This post was also written by Marjorie Holmes.

We have seen our first court ruling on competition law issues in a lease renewal case and this is news given the uncertainties the real estate world is facing from 6 April 2011 when competition law starts to apply in full to all real estate transactions.

The case is a preliminary skirmish in a dispute about a lease renewal for the oil terminal at the Port of Immingham. Humber Oil and its landlord Associated British Ports (ABP) (both large scale commercial enterprises) are in competition with each other to provide the same service.   The case raises interesting issues for anyone in a dominant position in their market with the obvious examples being the owners of other ports, motorway service stations, airports and some shopping centre owners.

During the Humber Oil Terminals Trustee Limited v Associated British Ports case, ABP accepted that they were in a dominant position in their market. Under the Landlord and Tenant Act 1954, the tenant had a right to request a new lease at an open market rent, but ABP used one of the limited statutory grounds to oppose this specifying that they required the terminal for their own use.   This was following years of inconclusive negotiations during which ABP requested a high rent for the new lease.

The question was, did the landlord abuse its dominant position by relying on its statutory right to oppose the grant of a new lease or by requesting a high rent in the lease negotiations? The High Court (in a preliminary judgement about pleadings) said this could not be argued by the tenant in its application for the new lease but we have not necessarily heard the last of this case or the issues involved.

The tenant had 1954 Act rights to a new lease so the landlord’s proposal of high rent figures were just part of a negotiation and could not be an abuse of a dominant position. The Court had jurisdiction to decide the rent if the parties did not agree.

The tenant only started to argue competition law issues at a late stage in the case and may have been using this as a tactic to try to negotiate a rent at less than market rate which is what would be awarded on a 1954 Act lease renewal.

What landlords in a dominant position face when dealing with tenants or occupiers who do not have 1954 Act rights is, however another thing. Careful pleading of anti-competitive behaviour at the right stage of a transaction could cause a dominant landlord to have more competition law worries than ABP faced here.

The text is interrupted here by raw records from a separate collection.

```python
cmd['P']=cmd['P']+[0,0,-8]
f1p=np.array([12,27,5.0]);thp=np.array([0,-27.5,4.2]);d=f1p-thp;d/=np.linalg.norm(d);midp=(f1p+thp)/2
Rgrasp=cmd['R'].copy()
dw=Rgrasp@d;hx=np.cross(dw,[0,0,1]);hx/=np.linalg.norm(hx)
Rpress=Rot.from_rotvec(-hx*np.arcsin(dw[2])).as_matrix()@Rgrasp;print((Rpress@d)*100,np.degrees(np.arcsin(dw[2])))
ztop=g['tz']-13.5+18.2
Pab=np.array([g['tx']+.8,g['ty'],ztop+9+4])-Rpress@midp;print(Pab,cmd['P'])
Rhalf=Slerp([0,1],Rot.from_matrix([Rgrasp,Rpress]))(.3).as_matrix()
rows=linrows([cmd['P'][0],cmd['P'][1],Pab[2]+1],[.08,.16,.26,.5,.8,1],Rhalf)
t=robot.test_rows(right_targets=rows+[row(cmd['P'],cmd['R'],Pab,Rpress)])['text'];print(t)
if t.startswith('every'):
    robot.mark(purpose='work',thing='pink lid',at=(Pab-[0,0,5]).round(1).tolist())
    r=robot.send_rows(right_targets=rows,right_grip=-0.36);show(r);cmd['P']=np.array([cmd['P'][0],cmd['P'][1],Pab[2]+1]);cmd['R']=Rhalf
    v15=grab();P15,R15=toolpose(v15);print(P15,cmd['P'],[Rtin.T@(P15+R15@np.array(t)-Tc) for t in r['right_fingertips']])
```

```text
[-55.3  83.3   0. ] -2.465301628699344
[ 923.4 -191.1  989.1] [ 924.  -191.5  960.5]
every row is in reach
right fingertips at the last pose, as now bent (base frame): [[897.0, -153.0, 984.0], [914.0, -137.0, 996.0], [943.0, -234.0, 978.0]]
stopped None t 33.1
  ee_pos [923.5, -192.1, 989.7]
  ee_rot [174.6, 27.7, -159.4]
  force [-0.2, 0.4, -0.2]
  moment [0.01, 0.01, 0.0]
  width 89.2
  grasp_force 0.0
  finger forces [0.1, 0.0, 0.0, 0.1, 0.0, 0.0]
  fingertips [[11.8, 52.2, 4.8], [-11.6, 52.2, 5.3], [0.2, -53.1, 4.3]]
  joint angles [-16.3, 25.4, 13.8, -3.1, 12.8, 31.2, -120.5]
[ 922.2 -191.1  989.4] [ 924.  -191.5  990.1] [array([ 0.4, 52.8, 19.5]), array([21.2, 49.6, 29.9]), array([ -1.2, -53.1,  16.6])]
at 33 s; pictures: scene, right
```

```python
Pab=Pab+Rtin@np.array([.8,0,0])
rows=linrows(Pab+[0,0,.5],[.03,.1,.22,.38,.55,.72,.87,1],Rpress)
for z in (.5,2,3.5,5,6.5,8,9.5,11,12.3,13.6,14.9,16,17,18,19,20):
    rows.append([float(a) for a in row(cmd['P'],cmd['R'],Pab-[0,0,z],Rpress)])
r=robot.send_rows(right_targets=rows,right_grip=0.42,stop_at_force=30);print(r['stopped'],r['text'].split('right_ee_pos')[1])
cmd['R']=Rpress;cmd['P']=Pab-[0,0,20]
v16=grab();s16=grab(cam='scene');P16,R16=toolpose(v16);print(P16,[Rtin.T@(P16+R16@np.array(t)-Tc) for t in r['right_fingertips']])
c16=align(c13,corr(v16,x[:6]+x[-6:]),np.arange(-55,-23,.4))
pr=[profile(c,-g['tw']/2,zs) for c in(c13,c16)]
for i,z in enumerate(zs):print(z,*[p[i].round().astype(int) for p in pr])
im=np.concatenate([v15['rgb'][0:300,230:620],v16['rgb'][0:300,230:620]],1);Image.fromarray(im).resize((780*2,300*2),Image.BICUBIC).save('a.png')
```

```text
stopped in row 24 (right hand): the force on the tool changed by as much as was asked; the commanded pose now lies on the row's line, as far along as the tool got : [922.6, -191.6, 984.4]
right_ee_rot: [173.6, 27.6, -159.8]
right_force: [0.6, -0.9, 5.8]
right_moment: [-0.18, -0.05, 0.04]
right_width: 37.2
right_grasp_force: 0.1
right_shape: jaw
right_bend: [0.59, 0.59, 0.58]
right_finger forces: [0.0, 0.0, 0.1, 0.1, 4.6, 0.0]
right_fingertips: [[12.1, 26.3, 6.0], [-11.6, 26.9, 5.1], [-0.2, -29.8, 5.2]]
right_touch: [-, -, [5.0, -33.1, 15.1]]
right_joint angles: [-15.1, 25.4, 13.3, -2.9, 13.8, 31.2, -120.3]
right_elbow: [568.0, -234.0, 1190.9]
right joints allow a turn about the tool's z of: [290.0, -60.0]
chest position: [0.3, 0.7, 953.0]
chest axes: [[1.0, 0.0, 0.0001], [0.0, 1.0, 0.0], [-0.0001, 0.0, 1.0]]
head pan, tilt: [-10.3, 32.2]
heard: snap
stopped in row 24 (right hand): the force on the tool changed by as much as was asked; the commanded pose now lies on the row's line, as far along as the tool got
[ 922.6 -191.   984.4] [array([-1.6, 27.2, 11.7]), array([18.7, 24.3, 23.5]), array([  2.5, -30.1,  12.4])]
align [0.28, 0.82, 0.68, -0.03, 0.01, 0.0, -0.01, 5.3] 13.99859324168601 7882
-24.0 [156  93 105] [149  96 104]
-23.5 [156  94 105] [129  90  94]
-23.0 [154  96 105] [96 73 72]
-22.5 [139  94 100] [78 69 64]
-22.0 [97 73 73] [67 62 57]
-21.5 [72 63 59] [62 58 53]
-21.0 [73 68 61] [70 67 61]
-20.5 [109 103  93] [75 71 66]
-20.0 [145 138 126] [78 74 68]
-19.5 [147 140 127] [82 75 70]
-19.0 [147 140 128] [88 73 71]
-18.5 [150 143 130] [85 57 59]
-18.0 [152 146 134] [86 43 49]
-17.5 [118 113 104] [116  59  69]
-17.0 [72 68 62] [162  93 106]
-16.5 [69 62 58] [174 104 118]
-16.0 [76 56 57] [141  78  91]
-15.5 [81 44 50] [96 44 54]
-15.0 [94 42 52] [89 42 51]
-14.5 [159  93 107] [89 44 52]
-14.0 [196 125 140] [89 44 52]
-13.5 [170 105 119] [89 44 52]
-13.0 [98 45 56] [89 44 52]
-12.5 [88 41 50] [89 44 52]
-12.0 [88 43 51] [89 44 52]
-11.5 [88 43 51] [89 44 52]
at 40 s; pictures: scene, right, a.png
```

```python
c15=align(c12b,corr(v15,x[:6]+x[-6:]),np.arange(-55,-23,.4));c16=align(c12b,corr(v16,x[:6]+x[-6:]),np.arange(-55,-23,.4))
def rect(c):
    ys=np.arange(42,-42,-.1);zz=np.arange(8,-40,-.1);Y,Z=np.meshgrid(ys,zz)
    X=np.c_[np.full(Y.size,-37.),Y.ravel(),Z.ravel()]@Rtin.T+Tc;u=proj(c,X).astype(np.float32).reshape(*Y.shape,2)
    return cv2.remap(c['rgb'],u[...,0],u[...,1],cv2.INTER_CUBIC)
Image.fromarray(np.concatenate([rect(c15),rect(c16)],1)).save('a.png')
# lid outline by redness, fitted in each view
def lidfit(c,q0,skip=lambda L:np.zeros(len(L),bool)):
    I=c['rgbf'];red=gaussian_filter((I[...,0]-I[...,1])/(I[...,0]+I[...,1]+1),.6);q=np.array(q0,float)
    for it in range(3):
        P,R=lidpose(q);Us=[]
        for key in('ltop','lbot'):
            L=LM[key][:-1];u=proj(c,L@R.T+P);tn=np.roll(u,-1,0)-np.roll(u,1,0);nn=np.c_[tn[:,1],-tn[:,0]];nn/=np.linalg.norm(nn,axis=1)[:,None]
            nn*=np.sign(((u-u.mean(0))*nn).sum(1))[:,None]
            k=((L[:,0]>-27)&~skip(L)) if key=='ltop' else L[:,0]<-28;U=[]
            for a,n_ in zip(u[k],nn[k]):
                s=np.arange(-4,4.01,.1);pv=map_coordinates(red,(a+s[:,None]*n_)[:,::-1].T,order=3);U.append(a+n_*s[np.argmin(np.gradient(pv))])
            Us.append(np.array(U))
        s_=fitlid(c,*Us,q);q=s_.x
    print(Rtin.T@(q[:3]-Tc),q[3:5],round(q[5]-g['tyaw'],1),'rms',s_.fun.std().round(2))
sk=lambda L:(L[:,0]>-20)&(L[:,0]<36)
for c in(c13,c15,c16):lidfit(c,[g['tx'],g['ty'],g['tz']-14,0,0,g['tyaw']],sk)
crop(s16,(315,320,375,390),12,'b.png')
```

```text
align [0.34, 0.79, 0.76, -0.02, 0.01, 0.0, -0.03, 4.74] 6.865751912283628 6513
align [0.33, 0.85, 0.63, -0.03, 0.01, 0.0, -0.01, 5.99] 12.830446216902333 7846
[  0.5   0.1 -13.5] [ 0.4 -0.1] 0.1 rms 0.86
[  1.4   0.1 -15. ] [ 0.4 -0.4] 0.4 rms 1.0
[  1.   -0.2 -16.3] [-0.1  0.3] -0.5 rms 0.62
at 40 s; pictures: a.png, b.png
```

The High Court emphasised the serious nature of allegations of anti-competitive behaviour and criticised the tenant’s pleadings in the case because they had not dealt with the facts adequately. The landlord was left not knowing what anti-competitive behaviour it needed to defend. The Court also confirmed the fact that competition law cannot be used to prevent profit and there is a growing recognition in competition law cases of the need for those who provide vital infrastructure in the UK to make the profits necessary to justify future investment.

However, the competition law issues relating to the landlord requiring the property for its own use may come up in the next stage of this case (if it continues) when the landlord defends the tenant’s claim for a new lease to be granted to it.

Land owners will need to understand if they are in a dominant position in their market and any businesses relying on potentially anti-competitive restrictions should consider their approach to property transactions in this light.